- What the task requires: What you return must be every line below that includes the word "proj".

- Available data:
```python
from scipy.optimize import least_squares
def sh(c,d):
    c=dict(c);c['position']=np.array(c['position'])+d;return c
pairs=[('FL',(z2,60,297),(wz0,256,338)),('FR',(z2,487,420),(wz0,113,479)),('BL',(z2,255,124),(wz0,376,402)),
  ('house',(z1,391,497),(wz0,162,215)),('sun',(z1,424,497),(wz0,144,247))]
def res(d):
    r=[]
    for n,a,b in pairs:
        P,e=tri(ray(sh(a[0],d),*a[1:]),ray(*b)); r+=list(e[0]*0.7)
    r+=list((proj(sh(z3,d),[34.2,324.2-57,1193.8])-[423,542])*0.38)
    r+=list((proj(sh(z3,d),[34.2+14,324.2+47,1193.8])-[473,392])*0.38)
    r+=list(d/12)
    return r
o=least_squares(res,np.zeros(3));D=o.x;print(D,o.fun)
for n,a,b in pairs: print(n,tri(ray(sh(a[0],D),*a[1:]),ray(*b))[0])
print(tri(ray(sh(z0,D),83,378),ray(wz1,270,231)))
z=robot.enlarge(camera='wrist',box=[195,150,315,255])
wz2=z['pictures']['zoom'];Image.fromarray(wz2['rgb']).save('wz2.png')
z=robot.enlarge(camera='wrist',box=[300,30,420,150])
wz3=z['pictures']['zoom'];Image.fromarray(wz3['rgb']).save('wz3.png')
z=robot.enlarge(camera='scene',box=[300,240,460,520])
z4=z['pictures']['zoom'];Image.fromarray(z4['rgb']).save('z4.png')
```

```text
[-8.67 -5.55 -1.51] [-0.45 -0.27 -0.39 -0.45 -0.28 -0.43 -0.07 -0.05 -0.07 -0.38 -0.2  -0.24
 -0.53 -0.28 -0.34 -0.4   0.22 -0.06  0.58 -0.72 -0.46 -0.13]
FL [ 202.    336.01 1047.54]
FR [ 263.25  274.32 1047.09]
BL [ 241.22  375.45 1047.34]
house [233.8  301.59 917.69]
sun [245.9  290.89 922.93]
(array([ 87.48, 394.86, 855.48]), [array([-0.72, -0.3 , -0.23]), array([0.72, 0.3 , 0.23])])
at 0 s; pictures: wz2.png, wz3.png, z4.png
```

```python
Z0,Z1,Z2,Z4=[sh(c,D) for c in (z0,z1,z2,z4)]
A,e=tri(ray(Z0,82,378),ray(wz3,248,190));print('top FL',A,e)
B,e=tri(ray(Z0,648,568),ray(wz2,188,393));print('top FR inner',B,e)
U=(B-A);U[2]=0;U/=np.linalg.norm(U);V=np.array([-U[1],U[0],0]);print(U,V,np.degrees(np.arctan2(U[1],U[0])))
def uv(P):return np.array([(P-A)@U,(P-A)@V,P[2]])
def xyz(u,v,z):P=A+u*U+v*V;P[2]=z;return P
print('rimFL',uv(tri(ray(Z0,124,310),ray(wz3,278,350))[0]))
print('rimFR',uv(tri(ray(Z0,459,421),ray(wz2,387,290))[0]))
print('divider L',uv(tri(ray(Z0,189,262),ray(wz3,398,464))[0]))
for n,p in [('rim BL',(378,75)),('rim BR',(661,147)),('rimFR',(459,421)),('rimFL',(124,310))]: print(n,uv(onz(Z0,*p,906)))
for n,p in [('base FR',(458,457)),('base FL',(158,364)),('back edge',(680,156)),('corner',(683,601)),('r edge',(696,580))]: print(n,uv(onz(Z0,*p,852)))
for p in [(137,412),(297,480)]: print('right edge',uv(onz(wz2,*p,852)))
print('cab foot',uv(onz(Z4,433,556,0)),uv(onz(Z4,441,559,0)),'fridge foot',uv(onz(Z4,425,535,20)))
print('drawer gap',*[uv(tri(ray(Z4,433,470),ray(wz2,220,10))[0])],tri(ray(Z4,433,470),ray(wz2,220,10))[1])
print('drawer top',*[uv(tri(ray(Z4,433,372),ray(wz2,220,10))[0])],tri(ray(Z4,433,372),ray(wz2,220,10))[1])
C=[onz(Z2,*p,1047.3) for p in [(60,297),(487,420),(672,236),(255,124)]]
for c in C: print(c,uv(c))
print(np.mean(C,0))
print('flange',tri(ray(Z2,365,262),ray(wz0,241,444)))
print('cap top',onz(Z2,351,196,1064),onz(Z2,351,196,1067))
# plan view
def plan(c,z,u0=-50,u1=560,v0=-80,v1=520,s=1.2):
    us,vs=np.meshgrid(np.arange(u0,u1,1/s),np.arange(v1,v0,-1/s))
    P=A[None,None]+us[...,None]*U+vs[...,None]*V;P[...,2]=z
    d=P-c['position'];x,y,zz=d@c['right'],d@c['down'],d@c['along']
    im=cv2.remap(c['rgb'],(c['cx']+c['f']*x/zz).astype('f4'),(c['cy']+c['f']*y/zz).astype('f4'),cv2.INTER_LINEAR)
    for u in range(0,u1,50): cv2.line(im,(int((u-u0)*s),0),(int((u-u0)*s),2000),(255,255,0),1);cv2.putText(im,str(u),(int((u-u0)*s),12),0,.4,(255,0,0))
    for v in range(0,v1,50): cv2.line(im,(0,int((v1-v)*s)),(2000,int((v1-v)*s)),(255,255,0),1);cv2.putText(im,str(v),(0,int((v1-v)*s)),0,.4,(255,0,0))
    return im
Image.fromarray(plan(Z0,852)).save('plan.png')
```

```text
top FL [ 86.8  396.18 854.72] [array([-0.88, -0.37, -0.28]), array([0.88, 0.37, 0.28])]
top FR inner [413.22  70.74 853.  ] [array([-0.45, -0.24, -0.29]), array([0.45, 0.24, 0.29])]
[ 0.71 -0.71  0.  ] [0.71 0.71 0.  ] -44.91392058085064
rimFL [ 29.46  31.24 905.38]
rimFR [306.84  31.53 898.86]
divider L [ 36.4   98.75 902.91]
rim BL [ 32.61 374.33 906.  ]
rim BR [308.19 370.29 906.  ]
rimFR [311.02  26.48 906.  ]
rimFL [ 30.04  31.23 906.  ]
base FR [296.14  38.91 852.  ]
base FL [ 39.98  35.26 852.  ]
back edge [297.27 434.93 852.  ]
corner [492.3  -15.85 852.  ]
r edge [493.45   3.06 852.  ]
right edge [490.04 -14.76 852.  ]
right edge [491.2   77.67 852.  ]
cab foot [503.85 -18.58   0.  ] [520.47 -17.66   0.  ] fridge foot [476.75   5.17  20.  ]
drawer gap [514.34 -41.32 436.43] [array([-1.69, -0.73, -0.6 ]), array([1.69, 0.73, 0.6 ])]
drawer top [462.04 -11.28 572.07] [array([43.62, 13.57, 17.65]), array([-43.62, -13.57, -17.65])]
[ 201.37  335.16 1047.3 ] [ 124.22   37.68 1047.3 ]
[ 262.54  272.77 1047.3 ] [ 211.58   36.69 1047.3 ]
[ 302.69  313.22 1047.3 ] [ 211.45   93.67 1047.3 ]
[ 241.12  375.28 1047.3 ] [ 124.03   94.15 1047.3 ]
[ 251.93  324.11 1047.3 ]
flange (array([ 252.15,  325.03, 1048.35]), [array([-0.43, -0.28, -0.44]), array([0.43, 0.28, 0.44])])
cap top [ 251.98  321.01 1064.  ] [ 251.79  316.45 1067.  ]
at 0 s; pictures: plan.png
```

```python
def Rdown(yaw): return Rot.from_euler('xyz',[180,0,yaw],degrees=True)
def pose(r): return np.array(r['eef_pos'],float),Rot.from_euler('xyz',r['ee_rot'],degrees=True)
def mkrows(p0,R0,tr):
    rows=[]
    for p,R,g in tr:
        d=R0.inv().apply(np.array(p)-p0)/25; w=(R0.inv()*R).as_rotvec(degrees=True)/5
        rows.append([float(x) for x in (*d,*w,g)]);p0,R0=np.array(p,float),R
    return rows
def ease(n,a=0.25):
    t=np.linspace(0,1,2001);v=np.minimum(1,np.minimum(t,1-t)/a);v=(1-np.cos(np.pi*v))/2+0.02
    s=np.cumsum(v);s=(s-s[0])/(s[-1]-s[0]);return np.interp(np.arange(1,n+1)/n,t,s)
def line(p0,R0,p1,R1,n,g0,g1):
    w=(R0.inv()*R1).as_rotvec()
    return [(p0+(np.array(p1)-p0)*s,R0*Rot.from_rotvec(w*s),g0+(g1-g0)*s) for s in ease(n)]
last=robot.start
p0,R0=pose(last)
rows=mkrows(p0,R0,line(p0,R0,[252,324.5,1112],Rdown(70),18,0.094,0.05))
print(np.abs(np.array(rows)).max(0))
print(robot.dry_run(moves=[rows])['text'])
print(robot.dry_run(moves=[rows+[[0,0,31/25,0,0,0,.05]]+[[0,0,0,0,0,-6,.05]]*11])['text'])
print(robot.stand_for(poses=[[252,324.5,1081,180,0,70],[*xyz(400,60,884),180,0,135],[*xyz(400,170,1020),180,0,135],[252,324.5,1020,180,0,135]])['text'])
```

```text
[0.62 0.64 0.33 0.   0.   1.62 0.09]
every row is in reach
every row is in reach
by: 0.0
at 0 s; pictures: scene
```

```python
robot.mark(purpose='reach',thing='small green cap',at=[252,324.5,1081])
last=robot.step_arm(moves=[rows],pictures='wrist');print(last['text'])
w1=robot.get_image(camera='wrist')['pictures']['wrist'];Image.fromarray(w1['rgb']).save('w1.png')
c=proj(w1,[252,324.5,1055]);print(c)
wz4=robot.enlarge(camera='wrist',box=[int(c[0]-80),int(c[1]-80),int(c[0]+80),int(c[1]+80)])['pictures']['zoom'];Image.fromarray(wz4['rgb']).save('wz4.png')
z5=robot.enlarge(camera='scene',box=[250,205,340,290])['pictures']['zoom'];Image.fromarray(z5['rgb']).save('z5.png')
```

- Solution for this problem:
    r+=list((proj(sh(z3,d),[34.2,324.2-57,1193.8])-[423,542])*0.38)
    r+=list((proj(sh(z3,d),[34.2+14,324.2+47,1193.8])-[473,392])*0.38)
c=proj(w1,[252,324.5,1055]);print(c)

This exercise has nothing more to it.